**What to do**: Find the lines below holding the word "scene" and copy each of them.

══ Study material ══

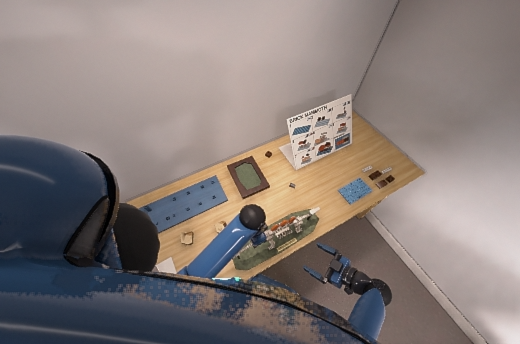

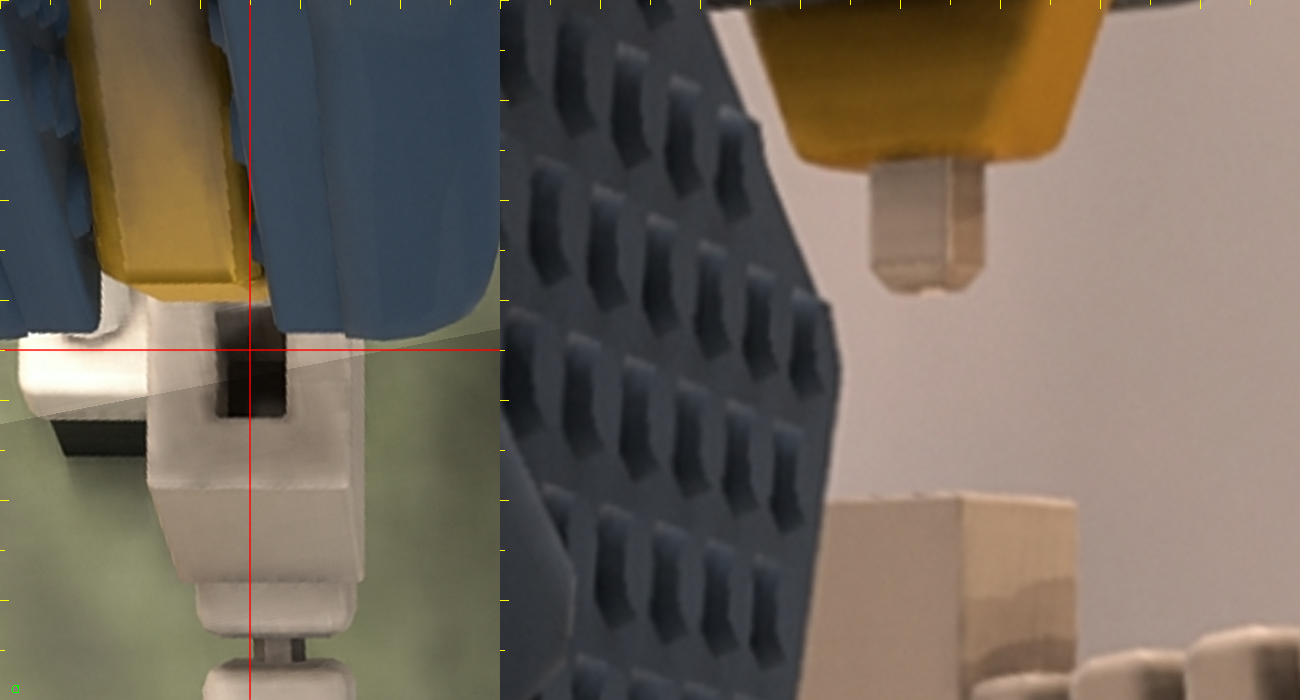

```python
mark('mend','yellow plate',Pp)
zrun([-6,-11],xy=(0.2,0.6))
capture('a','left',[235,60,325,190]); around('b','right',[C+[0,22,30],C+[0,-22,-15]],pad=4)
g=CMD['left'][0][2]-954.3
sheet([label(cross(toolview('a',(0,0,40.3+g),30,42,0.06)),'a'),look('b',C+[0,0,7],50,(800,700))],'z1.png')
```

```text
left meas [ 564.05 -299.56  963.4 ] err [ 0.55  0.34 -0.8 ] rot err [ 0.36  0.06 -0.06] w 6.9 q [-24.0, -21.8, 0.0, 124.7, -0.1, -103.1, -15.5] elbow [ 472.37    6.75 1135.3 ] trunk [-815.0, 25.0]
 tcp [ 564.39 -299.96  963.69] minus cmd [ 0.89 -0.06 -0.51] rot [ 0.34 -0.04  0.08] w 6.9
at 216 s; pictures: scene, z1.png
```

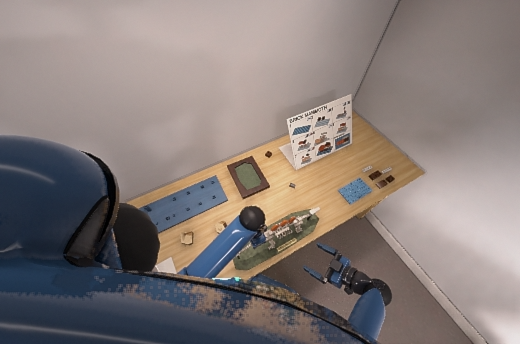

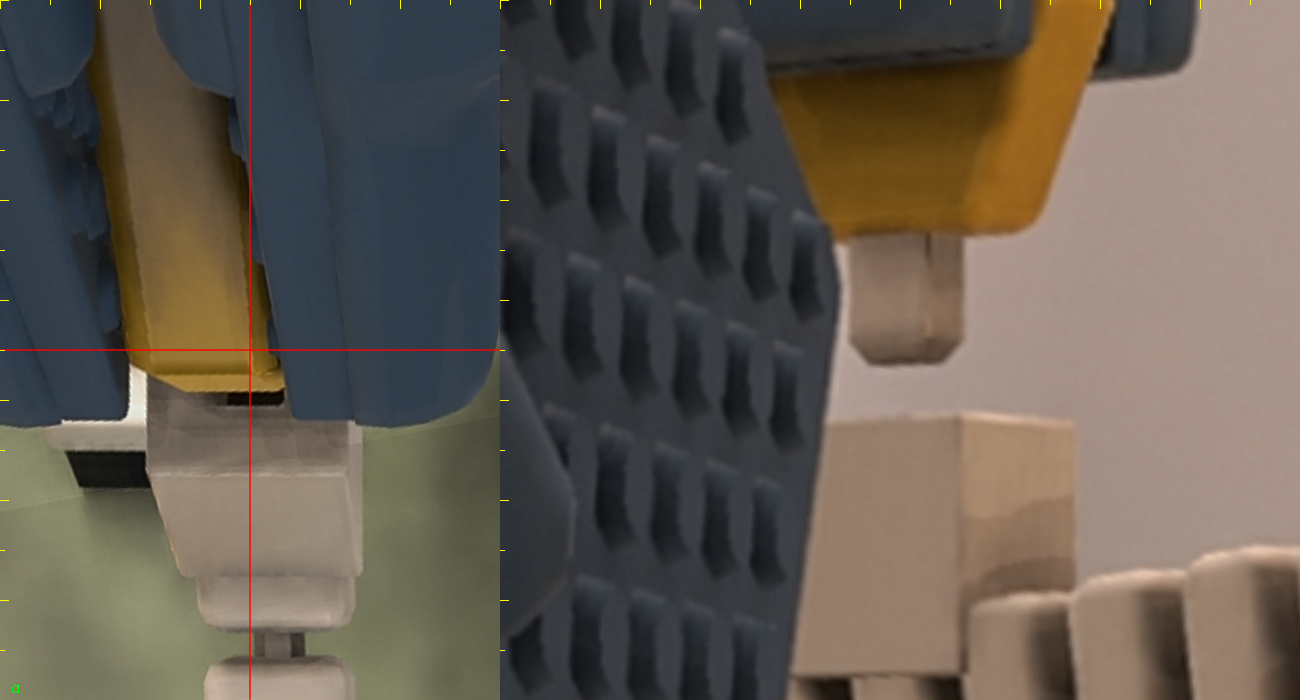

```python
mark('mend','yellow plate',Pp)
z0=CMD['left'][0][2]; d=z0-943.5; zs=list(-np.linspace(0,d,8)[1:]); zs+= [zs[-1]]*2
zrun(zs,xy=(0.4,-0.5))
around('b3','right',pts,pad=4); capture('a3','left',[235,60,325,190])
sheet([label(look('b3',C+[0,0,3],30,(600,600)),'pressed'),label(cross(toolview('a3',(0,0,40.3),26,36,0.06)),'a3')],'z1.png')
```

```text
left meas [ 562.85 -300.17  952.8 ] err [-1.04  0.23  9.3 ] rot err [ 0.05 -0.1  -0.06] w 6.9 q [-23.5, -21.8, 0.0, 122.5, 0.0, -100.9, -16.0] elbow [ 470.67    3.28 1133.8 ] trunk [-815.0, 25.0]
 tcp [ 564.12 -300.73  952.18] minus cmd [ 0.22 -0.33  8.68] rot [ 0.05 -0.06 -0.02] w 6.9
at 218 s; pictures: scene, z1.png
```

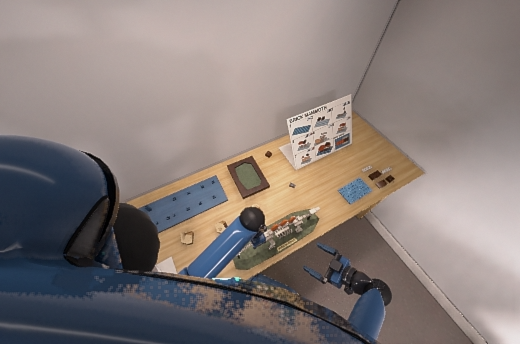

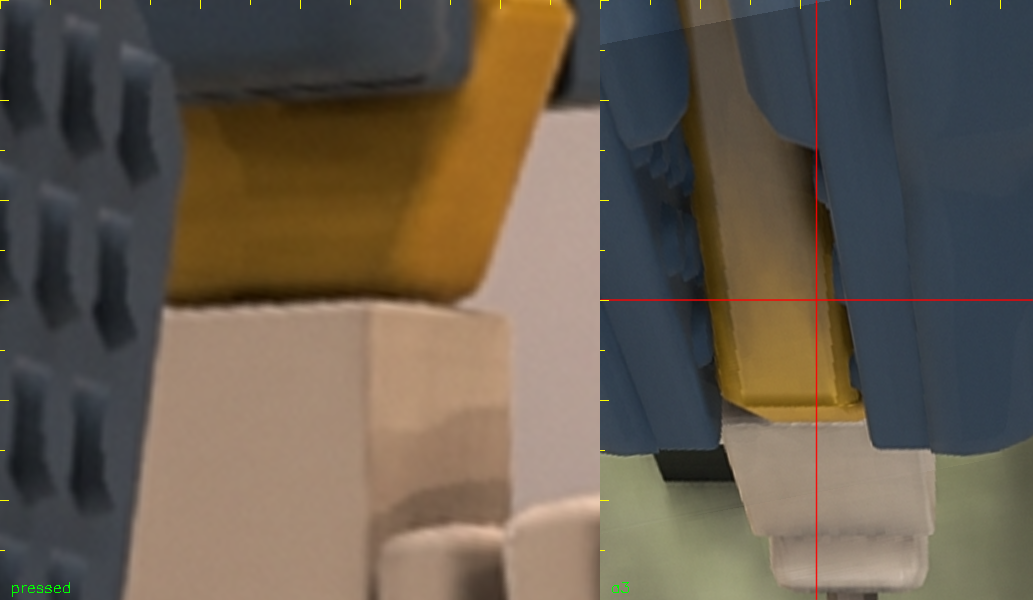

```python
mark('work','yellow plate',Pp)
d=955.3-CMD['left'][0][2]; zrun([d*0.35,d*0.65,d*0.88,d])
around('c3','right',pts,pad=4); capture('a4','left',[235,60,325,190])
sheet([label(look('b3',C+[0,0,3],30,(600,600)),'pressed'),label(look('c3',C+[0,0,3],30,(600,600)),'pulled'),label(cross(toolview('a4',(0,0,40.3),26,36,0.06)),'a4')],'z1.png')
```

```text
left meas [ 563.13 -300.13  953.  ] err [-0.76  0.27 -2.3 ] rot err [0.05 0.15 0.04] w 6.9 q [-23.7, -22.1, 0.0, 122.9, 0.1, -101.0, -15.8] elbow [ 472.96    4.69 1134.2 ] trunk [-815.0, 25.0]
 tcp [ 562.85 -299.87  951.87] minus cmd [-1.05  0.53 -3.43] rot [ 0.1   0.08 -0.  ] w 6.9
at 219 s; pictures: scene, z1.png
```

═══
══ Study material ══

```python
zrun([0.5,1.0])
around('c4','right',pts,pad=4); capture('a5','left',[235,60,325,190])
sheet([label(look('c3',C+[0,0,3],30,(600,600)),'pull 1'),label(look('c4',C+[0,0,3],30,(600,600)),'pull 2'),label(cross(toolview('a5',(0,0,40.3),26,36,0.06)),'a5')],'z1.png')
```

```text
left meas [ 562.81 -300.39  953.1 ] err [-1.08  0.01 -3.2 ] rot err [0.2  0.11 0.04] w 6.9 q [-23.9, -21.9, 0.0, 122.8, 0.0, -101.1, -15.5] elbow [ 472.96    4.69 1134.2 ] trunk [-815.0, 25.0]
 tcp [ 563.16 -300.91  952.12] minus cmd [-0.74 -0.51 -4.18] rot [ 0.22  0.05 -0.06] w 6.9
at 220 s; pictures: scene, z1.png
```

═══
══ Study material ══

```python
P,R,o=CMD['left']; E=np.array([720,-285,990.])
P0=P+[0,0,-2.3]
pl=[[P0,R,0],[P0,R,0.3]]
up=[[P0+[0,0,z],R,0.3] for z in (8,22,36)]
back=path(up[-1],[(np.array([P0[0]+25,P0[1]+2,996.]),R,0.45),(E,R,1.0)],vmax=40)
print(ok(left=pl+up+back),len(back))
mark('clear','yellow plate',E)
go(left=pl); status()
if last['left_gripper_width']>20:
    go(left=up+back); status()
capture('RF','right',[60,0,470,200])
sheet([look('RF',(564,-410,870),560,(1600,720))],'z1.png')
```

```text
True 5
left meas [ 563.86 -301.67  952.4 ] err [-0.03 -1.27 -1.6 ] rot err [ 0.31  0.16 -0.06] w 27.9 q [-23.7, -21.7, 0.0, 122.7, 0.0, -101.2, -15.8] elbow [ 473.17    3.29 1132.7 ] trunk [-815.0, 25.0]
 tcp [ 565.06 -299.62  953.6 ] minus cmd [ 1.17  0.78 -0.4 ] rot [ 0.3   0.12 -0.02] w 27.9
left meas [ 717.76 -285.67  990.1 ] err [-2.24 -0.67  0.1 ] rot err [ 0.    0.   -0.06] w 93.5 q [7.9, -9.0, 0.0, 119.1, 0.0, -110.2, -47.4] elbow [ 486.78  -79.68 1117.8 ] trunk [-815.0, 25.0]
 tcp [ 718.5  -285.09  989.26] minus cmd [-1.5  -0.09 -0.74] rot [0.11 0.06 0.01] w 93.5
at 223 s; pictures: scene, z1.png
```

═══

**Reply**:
at 216 s; pictures: scene, z1.png
at 218 s; pictures: scene, z1.png
at 219 s; pictures: scene, z1.png
at 220 s; pictures: scene, z1.png
at 223 s; pictures: scene, z1.png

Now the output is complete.